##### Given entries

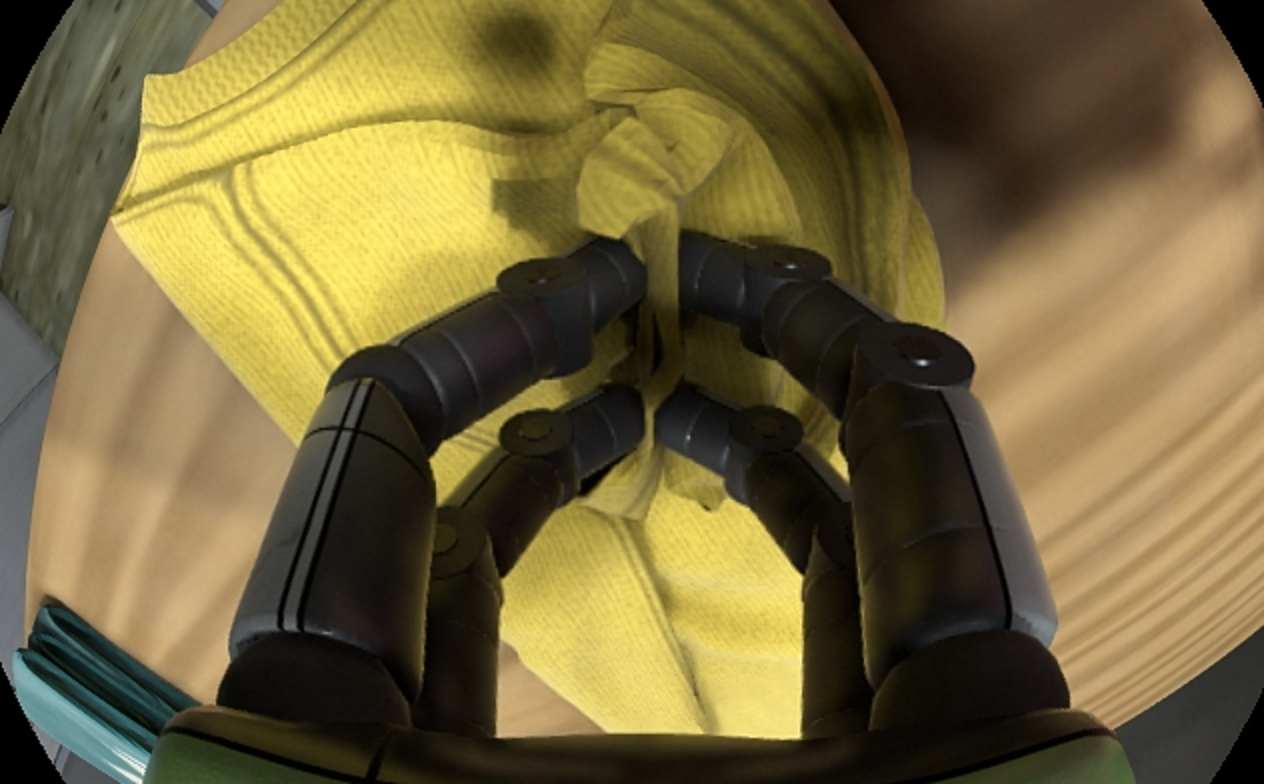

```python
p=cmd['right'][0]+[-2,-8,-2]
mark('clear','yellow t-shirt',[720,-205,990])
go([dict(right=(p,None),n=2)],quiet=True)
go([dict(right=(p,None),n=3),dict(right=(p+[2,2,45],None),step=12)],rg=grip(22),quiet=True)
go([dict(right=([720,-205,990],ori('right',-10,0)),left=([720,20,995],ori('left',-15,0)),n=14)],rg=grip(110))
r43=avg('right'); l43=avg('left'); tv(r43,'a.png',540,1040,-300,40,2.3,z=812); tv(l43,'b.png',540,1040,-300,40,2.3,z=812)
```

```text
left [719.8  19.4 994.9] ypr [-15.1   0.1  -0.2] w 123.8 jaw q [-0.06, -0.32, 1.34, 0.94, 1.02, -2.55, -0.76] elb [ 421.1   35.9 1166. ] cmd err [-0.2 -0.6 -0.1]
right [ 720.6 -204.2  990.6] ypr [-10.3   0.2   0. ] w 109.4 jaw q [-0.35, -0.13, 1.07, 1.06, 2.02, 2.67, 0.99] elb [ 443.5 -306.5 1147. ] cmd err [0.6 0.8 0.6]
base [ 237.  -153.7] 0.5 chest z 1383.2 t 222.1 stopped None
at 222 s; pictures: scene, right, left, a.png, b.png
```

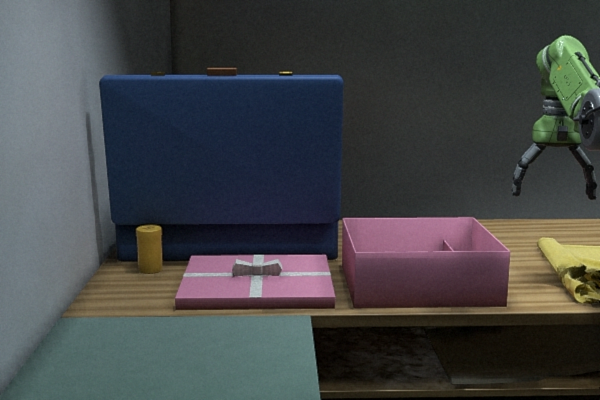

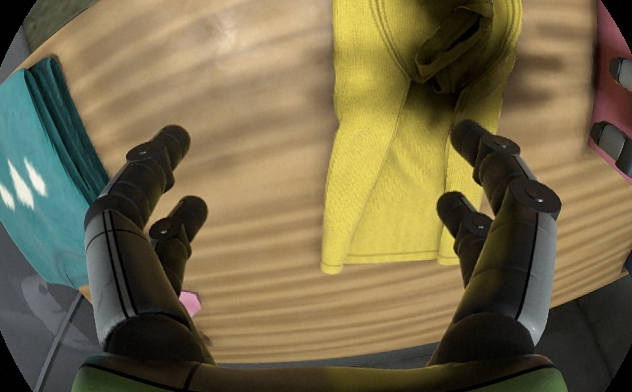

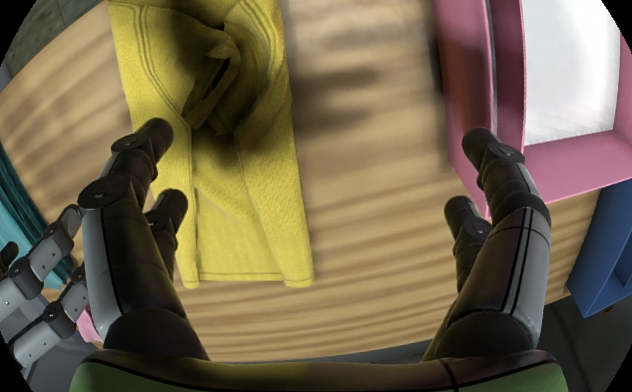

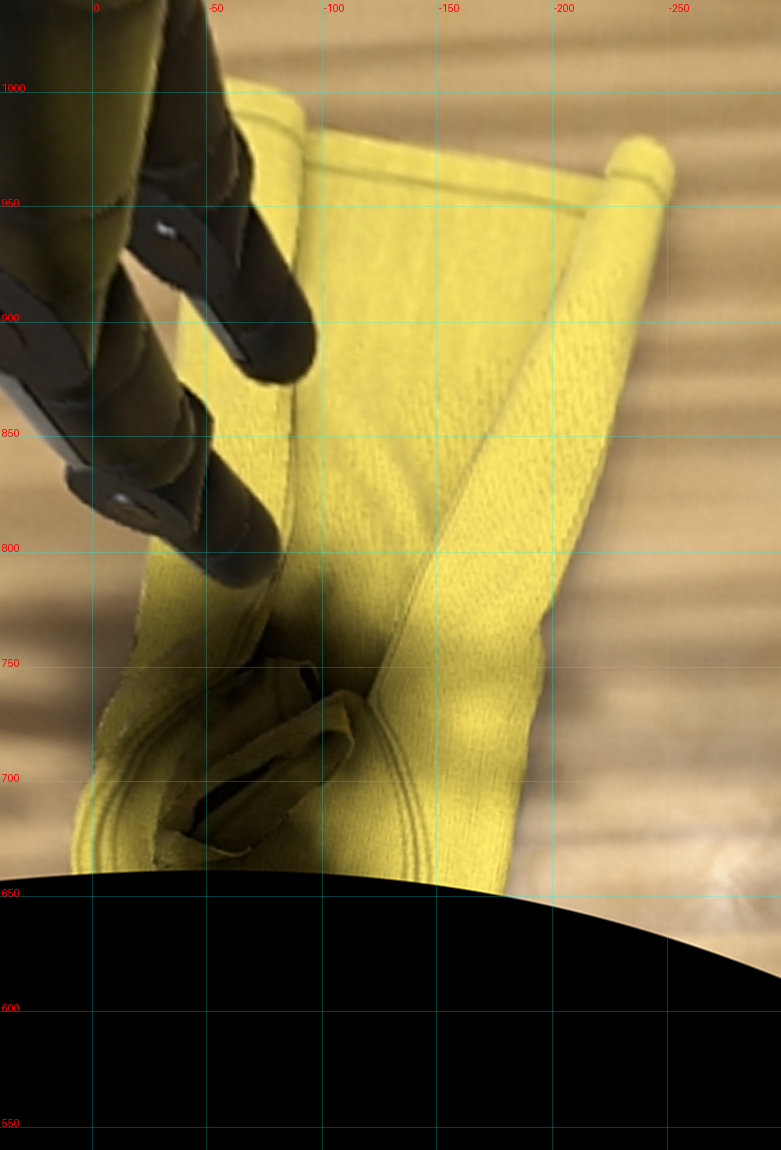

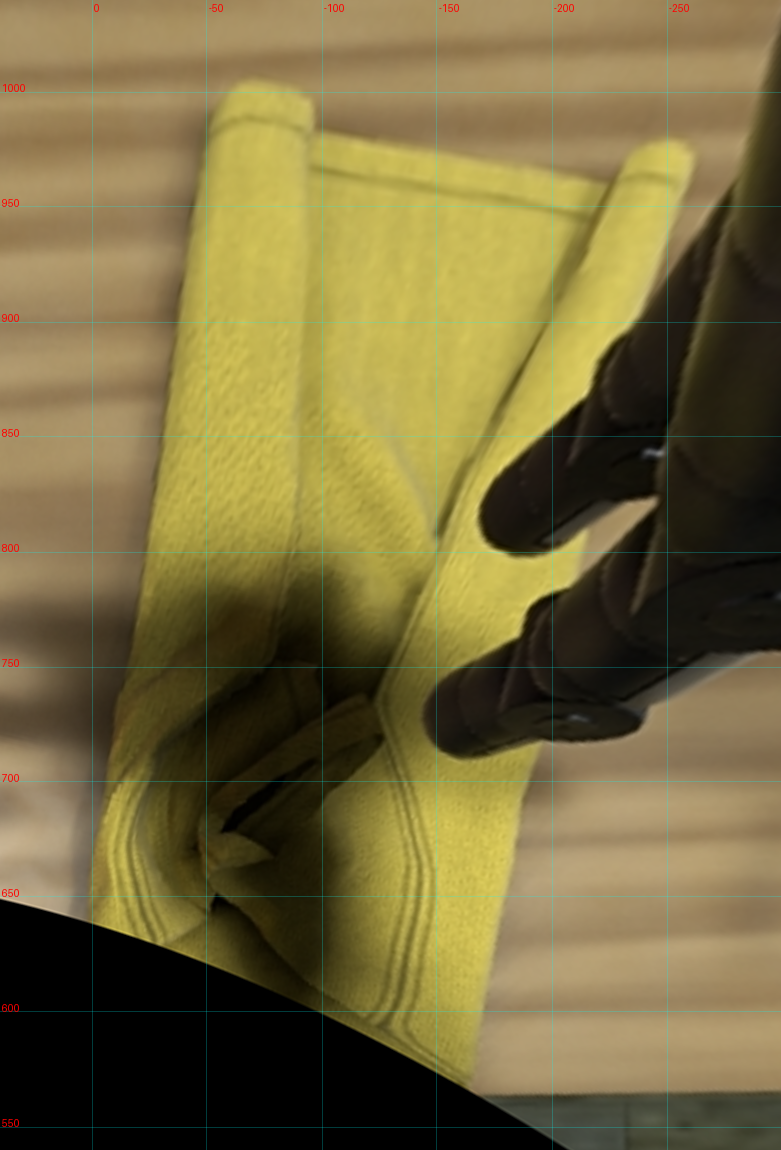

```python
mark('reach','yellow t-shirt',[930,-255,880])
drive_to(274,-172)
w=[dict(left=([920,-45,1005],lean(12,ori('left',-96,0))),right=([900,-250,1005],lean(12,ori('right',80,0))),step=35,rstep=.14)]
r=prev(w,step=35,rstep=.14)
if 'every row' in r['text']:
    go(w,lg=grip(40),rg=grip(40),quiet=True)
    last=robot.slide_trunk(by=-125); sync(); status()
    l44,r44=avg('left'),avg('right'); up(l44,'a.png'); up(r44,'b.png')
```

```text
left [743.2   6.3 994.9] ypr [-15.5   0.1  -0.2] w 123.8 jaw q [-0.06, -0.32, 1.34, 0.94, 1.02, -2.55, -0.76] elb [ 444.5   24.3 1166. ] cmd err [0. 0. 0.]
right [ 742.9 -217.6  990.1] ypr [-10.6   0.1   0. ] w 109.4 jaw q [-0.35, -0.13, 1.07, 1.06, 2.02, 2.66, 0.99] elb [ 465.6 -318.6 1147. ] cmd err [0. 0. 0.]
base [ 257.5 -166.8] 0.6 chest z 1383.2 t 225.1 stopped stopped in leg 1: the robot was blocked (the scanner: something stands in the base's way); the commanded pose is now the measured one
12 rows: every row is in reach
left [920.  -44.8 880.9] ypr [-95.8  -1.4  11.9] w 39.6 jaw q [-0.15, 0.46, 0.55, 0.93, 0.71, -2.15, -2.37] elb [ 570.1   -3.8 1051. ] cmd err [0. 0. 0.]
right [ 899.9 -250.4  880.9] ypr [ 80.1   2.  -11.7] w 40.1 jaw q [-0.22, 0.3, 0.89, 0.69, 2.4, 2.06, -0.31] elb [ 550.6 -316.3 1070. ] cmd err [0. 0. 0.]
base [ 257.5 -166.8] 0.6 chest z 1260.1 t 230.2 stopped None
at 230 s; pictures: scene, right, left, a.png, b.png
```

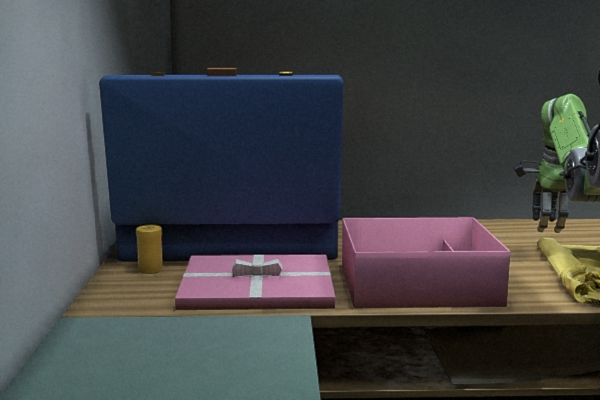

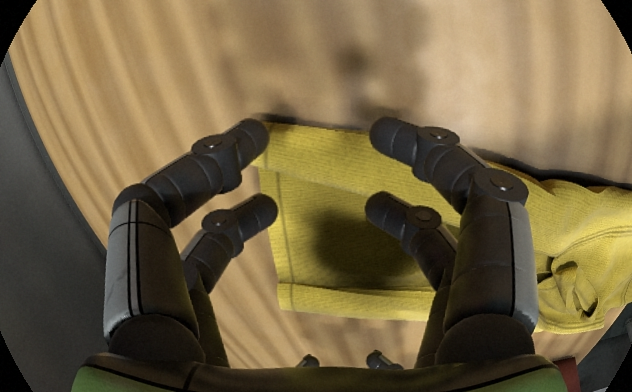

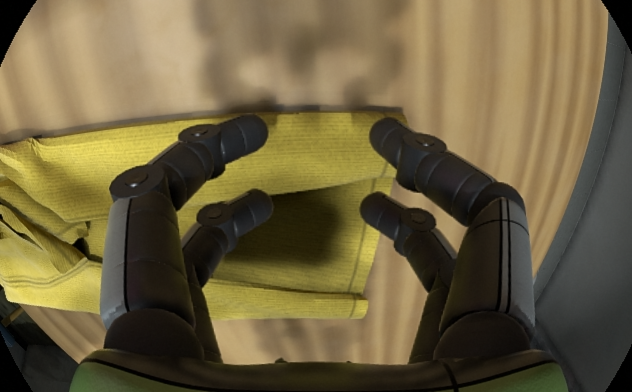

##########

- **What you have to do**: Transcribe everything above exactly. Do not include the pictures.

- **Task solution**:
```python
p=cmd['right'][0]+[-2,-8,-2]
mark('clear','yellow t-shirt',[720,-205,990])
go([dict(right=(p,None),n=2)],quiet=True)
go([dict(right=(p,None),n=3),dict(right=(p+[2,2,45],None),step=12)],rg=grip(22),quiet=True)
go([dict(right=([720,-205,990],ori('right',-10,0)),left=([720,20,995],ori('left',-15,0)),n=14)],rg=grip(110))
r43=avg('right'); l43=avg('left'); tv(r43,'a.png',540,1040,-300,40,2.3,z=812); tv(l43,'b.png',540,1040,-300,40,2.3,z=812)
```

```text
left [719.8  19.4 994.9] ypr [-15.1   0.1  -0.2] w 123.8 jaw q [-0.06, -0.32, 1.34, 0.94, 1.02, -2.55, -0.76] elb [ 421.1   35.9 1166. ] cmd err [-0.2 -0.6 -0.1]
right [ 720.6 -204.2  990.6] ypr [-10.3   0.2   0. ] w 109.4 jaw q [-0.35, -0.13, 1.07, 1.06, 2.02, 2.67, 0.99] elb [ 443.5 -306.5 1147. ] cmd err [0.6 0.8 0.6]
base [ 237.  -153.7] 0.5 chest z 1383.2 t 222.1 stopped None
at 222 s; pictures: scene, right, left, a.png, b.png
```






```python
mark('reach','yellow t-shirt',[930,-255,880])
drive_to(274,-172)
w=[dict(left=([920,-45,1005],lean(12,ori('left',-96,0))),right=([900,-250,1005],lean(12,ori('right',80,0))),step=35,rstep=.14)]
r=prev(w,step=35,rstep=.14)
if 'every row' in r['text']:
    go(w,lg=grip(40),rg=grip(40),quiet=True)
    last=robot.slide_trunk(by=-125); sync(); status()
    l44,r44=avg('left'),avg('right'); up(l44,'a.png'); up(r44,'b.png')
```

```text
left [743.2   6.3 994.9] ypr [-15.5   0.1  -0.2] w 123.8 jaw q [-0.06, -0.32, 1.34, 0.94, 1.02, -2.55, -0.76] elb [ 444.5   24.3 1166. ] cmd err [0. 0. 0.]
right [ 742.9 -217.6  990.1] ypr [-10.6   0.1   0. ] w 109.4 jaw q [-0.35, -0.13, 1.07, 1.06, 2.02, 2.66, 0.99] elb [ 465.6 -318.6 1147. ] cmd err [0. 0. 0.]
base [ 257.5 -166.8] 0.6 chest z 1383.2 t 225.1 stopped stopped in leg 1: the robot was blocked (the scanner: something stands in the base's way); the commanded pose is now the measured one
12 rows: every row is in reach
left [920.  -44.8 880.9] ypr [-95.8  -1.4  11.9] w 39.6 jaw q [-0.15, 0.46, 0.55, 0.93, 0.71, -2.15, -2.37] elb [ 570.1   -3.8 1051. ] cmd err [0. 0. 0.]
right [ 899.9 -250.4  880.9] ypr [ 80.1   2.  -11.7] w 40.1 jaw q [-0.22, 0.3, 0.89, 0.69, 2.4, 2.06, -0.31] elb [ 550.6 -316.3 1070. ] cmd err [0. 0. 0.]
base [ 257.5 -166.8] 0.6 chest z 1260.1 t 230.2 stopped None
at 230 s; pictures: scene, right, left, a.png, b.png
```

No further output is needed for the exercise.